TRT gaúcho reconhece vínculo empregatício de palestrante

Palestrante tem vínculo empregatício reconhecido se ficar comprovado que seu trabalho é imprescindível à empresa. O entendimento é da 2ª Turma do Tribunal Regional do Trabalho da 4ª Região (RS). A Turma reconheceu o vínculo empregatício de um palestrante que após conferências de saúde bucal, vendia kits odontológicos. Ele ganhava 10% do valor de cada venda. Cabe recurso.

As recorrentes, Editora Distribuidora de Livros de Saúde e Prevenção Ltda e a empresa Ramos e Fernandes -- Cursos, Palestras e Treinamentos Ltda -- responsável pela realização das palestras, alegaram que a prestação de serviço ocorria eventualmente. De acordo com elas, o palestrante recebia comissão durante os trabalhos, sem jornada a ser cumprida nem controle de ponto.
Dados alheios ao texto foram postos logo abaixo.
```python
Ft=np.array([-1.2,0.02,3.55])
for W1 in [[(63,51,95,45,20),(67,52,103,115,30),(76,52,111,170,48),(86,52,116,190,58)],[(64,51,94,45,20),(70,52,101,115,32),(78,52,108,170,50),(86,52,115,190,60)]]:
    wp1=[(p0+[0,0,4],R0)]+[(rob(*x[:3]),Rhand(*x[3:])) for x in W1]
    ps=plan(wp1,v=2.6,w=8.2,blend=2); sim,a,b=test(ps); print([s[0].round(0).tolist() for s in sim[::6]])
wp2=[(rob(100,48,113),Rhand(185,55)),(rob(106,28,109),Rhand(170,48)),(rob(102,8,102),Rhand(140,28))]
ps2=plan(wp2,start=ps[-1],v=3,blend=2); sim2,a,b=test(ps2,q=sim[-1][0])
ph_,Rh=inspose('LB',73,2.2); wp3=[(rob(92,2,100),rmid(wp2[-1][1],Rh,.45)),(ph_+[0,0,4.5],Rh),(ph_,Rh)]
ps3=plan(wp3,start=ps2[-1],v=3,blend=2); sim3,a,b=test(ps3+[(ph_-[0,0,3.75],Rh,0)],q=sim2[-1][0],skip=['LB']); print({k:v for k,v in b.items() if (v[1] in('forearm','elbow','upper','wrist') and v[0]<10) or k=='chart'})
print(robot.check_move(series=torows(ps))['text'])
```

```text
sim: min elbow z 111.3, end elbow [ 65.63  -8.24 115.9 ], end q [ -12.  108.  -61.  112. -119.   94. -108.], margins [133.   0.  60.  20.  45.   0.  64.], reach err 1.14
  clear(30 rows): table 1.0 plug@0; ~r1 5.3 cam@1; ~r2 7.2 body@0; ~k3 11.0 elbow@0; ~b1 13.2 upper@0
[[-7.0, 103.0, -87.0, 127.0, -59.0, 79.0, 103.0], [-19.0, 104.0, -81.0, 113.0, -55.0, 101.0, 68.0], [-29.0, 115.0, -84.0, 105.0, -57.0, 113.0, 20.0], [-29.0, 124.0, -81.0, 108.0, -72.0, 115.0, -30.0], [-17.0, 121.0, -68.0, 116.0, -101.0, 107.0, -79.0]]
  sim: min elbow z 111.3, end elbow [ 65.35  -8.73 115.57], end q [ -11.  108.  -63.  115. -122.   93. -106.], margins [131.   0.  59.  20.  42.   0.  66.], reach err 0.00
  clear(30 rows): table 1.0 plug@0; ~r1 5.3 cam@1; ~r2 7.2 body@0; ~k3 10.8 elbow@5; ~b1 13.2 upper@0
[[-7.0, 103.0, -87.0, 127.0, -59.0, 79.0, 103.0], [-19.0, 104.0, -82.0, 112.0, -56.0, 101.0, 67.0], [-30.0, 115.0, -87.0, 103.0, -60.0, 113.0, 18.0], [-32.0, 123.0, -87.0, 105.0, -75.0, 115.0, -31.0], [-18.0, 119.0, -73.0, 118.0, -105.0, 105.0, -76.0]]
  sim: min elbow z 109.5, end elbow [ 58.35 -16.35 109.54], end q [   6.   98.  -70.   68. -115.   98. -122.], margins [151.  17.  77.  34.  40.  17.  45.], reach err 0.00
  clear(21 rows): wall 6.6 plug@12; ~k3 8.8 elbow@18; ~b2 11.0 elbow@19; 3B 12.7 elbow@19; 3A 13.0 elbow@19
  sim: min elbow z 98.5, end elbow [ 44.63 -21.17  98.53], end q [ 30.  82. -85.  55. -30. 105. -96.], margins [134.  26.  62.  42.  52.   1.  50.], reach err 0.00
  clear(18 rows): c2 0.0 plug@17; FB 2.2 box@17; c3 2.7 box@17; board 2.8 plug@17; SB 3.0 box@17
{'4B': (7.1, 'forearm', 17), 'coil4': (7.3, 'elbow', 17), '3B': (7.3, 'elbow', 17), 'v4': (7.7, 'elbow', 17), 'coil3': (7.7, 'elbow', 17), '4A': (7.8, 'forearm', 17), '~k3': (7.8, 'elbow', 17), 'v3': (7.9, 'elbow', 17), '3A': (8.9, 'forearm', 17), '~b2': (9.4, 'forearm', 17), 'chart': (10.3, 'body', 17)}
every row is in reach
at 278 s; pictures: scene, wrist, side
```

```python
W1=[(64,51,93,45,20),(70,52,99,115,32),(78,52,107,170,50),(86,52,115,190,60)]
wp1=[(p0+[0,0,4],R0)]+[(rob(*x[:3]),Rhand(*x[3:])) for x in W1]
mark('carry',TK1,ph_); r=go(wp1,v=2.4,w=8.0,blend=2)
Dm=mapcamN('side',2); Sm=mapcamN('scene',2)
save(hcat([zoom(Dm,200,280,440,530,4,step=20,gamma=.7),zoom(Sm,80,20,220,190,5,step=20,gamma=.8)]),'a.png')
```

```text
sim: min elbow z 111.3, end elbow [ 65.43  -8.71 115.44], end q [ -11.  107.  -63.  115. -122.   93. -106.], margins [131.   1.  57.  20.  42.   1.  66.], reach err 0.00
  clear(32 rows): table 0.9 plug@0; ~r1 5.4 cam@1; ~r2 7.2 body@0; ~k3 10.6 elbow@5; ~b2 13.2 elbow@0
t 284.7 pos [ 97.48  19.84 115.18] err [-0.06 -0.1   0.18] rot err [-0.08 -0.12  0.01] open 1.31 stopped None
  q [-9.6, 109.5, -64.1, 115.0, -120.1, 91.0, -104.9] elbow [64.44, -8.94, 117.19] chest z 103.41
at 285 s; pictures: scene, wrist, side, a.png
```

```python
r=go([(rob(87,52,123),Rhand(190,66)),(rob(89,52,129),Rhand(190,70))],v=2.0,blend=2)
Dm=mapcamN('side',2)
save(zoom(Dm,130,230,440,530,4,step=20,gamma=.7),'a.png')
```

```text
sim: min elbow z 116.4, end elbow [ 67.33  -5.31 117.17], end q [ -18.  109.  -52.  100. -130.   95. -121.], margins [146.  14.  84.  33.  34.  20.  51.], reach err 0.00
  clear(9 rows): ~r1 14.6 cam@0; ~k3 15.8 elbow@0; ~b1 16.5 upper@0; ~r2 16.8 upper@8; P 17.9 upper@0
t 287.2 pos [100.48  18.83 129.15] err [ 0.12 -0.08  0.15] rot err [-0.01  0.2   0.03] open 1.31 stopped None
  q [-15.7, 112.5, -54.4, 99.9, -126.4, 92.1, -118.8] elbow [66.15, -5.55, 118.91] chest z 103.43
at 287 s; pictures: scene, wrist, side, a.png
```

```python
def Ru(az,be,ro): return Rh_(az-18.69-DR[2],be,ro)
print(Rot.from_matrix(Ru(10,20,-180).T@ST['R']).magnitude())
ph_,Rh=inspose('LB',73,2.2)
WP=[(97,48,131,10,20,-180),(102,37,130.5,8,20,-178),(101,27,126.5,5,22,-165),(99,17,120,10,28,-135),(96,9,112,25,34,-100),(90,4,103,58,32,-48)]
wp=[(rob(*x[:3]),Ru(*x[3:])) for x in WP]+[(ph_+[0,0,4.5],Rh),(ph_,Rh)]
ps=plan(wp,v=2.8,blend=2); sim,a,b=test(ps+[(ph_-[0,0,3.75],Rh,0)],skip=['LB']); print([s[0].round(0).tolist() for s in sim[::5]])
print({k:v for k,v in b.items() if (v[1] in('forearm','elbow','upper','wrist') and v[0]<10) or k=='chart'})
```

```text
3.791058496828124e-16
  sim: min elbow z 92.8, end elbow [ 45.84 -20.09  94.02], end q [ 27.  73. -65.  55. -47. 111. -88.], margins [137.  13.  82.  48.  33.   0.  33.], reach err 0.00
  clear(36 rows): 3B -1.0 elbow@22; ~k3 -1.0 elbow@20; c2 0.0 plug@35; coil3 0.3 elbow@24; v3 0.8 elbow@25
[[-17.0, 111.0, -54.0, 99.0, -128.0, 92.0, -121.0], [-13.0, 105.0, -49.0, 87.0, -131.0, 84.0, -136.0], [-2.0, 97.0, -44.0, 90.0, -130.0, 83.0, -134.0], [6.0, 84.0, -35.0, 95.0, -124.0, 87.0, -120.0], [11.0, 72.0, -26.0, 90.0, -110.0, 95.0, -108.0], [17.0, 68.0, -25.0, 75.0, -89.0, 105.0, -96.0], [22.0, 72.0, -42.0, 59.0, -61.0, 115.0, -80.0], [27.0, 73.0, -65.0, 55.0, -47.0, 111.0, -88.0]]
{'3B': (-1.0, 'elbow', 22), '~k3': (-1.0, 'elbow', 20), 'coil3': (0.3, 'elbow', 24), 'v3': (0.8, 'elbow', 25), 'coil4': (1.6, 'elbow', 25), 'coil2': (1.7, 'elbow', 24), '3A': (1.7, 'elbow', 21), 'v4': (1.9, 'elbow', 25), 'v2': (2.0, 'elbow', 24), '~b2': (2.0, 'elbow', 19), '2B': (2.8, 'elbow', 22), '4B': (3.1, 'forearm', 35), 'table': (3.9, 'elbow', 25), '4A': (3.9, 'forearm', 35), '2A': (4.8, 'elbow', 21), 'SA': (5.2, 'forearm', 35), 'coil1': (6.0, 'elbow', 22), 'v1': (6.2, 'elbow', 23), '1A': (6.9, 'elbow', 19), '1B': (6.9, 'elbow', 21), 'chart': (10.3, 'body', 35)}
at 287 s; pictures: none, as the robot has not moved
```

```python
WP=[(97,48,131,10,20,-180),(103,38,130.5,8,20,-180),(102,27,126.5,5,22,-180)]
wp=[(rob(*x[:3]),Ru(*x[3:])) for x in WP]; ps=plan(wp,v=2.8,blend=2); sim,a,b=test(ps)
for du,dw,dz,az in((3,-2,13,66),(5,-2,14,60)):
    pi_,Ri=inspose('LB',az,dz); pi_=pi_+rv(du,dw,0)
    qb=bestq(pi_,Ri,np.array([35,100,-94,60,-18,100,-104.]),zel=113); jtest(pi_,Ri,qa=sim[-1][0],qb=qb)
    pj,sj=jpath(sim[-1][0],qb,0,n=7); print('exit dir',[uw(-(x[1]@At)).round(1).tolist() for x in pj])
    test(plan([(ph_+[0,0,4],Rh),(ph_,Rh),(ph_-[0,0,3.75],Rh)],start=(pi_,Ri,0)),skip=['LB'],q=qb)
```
Assim, não haveria o vínculo empregatício.

O argumento foi rebatido pelos juízes TRT-4. Para eles, a empresa do ramo de palestras precisava dos serviços do trabalhador palestrante. Segundo o Espaço Vital, ficou também comprovado que os palestrantes recebiam e cumpriam a agenda de atividades organizada pela sede da empresa em São Paulo.